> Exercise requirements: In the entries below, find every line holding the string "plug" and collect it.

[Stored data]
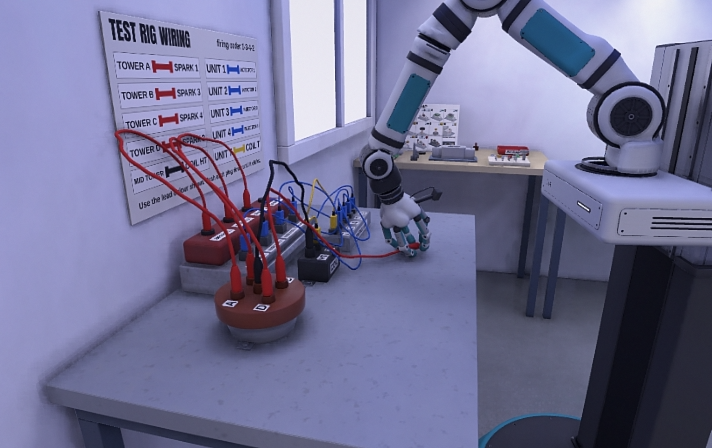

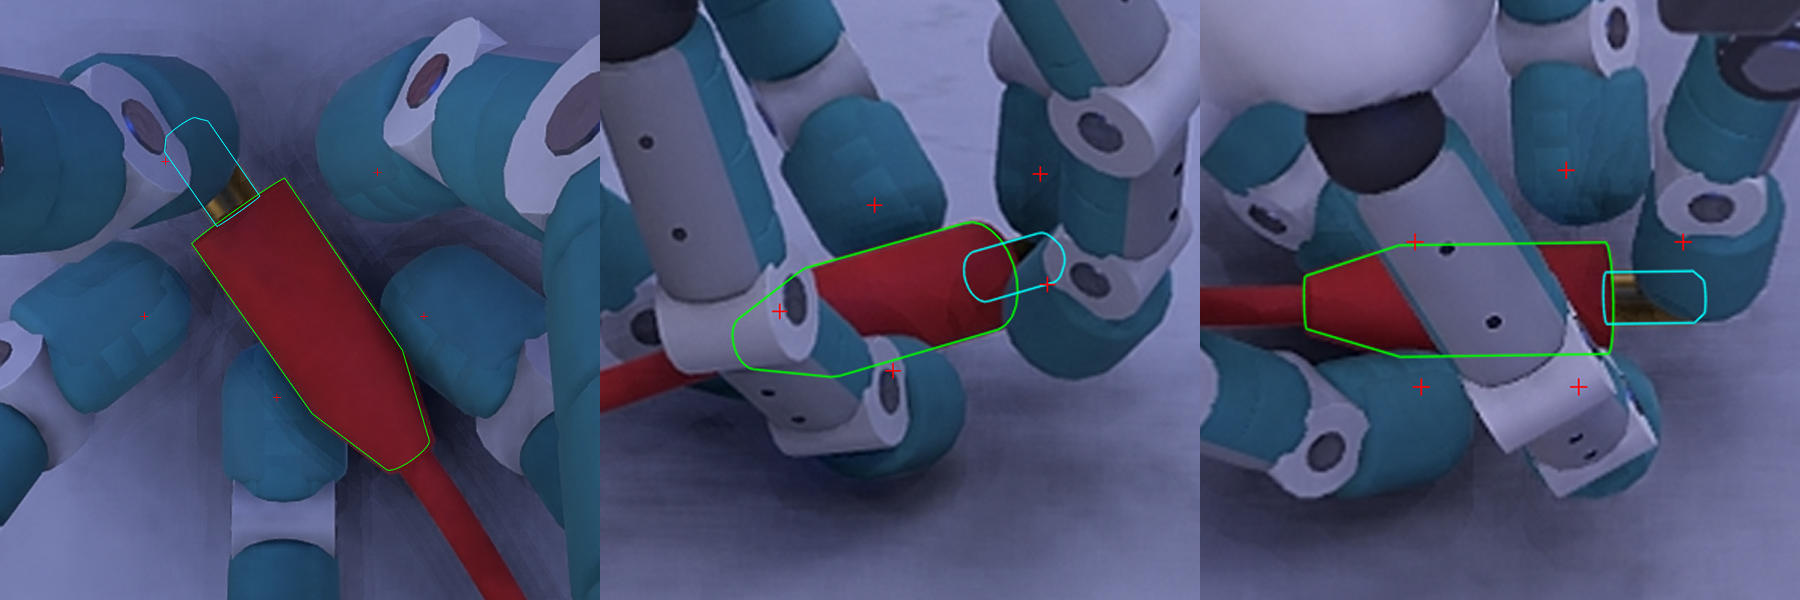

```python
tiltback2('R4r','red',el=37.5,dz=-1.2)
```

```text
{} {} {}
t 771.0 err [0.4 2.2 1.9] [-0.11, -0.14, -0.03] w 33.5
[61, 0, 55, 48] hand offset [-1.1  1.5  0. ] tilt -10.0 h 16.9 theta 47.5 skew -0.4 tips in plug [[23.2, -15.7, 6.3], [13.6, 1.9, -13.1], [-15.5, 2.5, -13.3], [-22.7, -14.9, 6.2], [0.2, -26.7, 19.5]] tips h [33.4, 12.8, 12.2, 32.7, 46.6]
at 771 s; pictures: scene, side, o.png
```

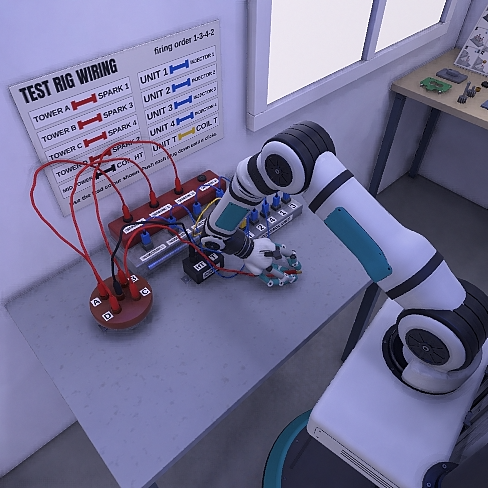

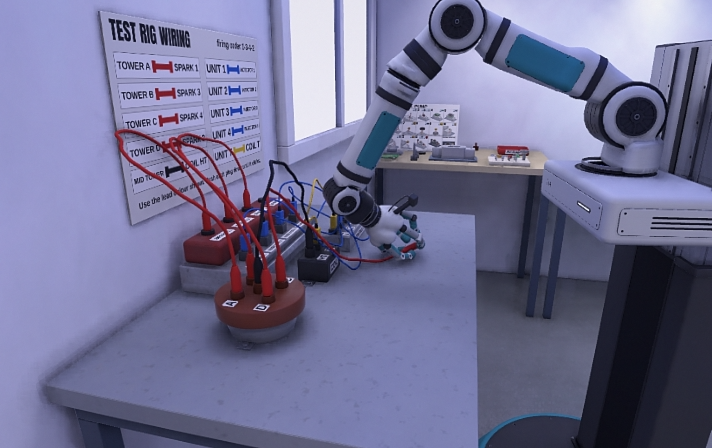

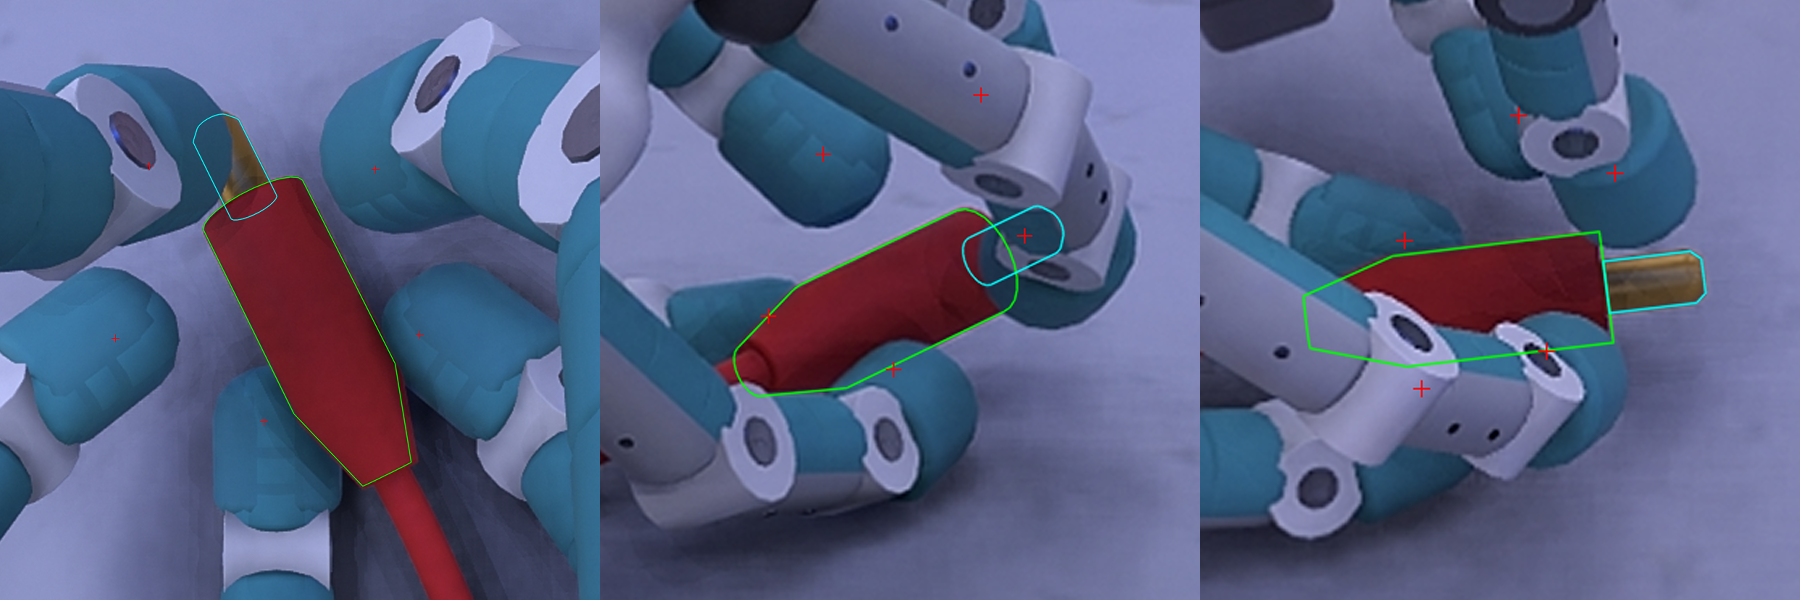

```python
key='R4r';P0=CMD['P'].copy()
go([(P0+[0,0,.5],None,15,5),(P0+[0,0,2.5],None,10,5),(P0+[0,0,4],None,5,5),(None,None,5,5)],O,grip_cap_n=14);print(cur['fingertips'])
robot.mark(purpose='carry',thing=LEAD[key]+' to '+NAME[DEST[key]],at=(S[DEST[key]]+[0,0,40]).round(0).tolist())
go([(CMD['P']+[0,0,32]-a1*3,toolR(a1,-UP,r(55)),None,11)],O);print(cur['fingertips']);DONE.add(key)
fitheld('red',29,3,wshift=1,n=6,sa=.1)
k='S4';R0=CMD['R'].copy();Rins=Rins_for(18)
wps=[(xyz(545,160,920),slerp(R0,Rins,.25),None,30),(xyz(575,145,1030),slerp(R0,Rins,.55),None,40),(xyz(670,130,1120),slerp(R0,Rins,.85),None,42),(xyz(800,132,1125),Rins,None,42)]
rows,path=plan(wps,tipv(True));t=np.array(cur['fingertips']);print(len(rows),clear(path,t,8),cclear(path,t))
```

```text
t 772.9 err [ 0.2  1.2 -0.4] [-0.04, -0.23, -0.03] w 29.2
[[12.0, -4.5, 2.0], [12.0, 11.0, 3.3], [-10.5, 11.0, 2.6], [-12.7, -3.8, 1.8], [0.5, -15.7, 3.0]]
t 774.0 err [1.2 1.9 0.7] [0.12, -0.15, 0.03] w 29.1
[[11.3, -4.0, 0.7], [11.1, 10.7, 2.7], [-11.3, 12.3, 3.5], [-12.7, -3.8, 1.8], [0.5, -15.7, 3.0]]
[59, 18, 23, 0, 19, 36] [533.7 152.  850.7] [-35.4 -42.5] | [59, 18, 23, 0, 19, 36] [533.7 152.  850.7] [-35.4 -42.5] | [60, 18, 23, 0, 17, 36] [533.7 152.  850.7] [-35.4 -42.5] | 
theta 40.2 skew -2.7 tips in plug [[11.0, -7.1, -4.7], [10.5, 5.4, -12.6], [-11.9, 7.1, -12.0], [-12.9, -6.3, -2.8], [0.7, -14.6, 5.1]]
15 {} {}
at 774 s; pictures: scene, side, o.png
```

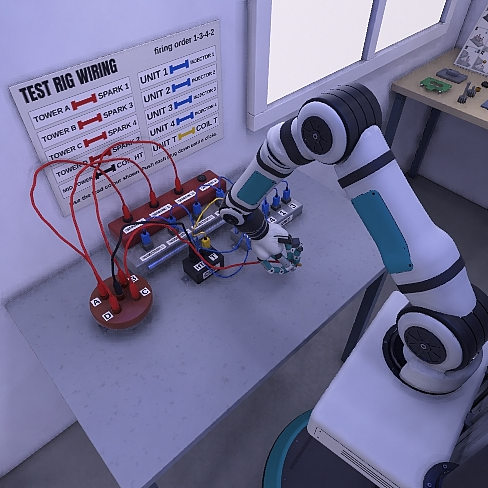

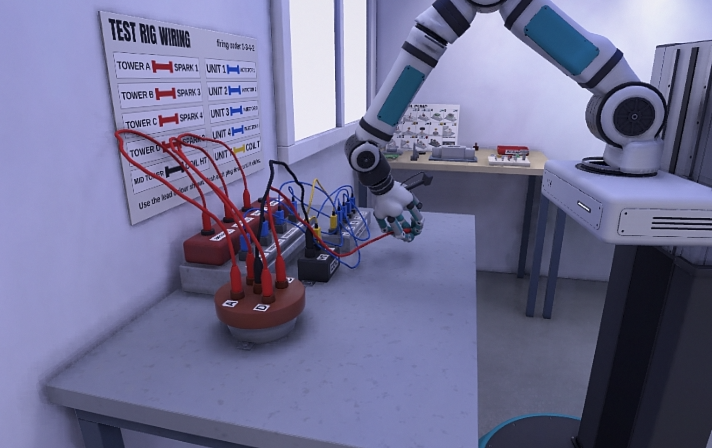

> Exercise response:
[61, 0, 55, 48] hand offset [-1.1  1.5  0. ] tilt -10.0 h 16.9 theta 47.5 skew -0.4 tips in plug [[23.2, -15.7, 6.3], [13.6, 1.9, -13.1], [-15.5, 2.5, -13.3], [-22.7, -14.9, 6.2], [0.2, -26.7, 19.5]] tips h [33.4, 12.8, 12.2, 32.7, 46.6]
theta 40.2 skew -2.7 tips in plug [[11.0, -7.1, -4.7], [10.5, 5.4, -12.6], [-11.9, 7.1, -12.0], [-12.9, -6.3, -2.8], [0.7, -14.6, 5.1]]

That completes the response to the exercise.